Again, you are completely missing the point of the flak you received. Nobody criticized you for trying to squeeze every opportunity for an advantage as a team owner — the criticism was for using your status as commissioner to do so.

And I know what you are thinking right now — “but I did not do that.” And the response to that, which you steadfastly refuse to accept despite being told overwhelmingly by tons of fantasy veterans, many of whom are commissioners themselves, is that when you take advantage of confusion as to whether you are acting as a commissioner or an owner, that is exactly what you are doing, especially when you are the one who wrote the rules.

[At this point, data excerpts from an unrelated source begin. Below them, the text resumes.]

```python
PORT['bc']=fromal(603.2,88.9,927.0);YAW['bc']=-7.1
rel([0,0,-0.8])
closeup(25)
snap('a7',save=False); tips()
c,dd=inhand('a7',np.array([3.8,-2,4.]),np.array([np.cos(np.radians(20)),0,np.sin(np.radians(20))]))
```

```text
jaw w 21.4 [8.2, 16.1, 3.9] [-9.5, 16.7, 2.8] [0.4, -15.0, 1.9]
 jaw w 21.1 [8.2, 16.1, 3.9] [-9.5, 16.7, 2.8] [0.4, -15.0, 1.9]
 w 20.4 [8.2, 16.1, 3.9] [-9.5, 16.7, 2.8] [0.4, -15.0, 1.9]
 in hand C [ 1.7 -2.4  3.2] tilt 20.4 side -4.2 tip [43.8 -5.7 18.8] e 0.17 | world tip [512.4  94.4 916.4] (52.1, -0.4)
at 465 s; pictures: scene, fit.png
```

Every once in a while as commissioner you have to forego squeezing advantage out of a situation because your duty to the other owners as commissioner supersedes your ability to squeeze advantage as an owner. If you still do not see that, you have a different morality than almost everyone else, and you need to at least stop blaming your own moral gap on other people just not seeing the genius of your advantage-taking.

LeifMember since 2018
5 years ago
Reply to  LenFuego

How about we talk keeper strategy and avoid turning a fun topic into a sob story.

You literally didn’t offer anything helpful for people interested in getting keeper advice.

dodgydave
5 years ago
Reply to  Brad Johnson

I feel what you are missing is that as commissioner you have to be above reproach in anything related to the rules — especially if they are the rules you created. You can’t find a “grey area” then think “I will manipulate this to my advantage but only use my third best hand to do so therefore everyone will be good with it”. You have to be 100% clear and open in your actions. This, can often be hard when trying to reconcile against your instincts as a team owner who understandably wants to win at all costs (within your interpretation of the rules you wrote yourself.).

LenFuegoMember since 2025
5 years ago
Reply to  Brad Johnson

This was addressed at the end of the first post: “you need to at least stop blaming your own moral gap on other people just not seeing the genius of your advantage-taking.”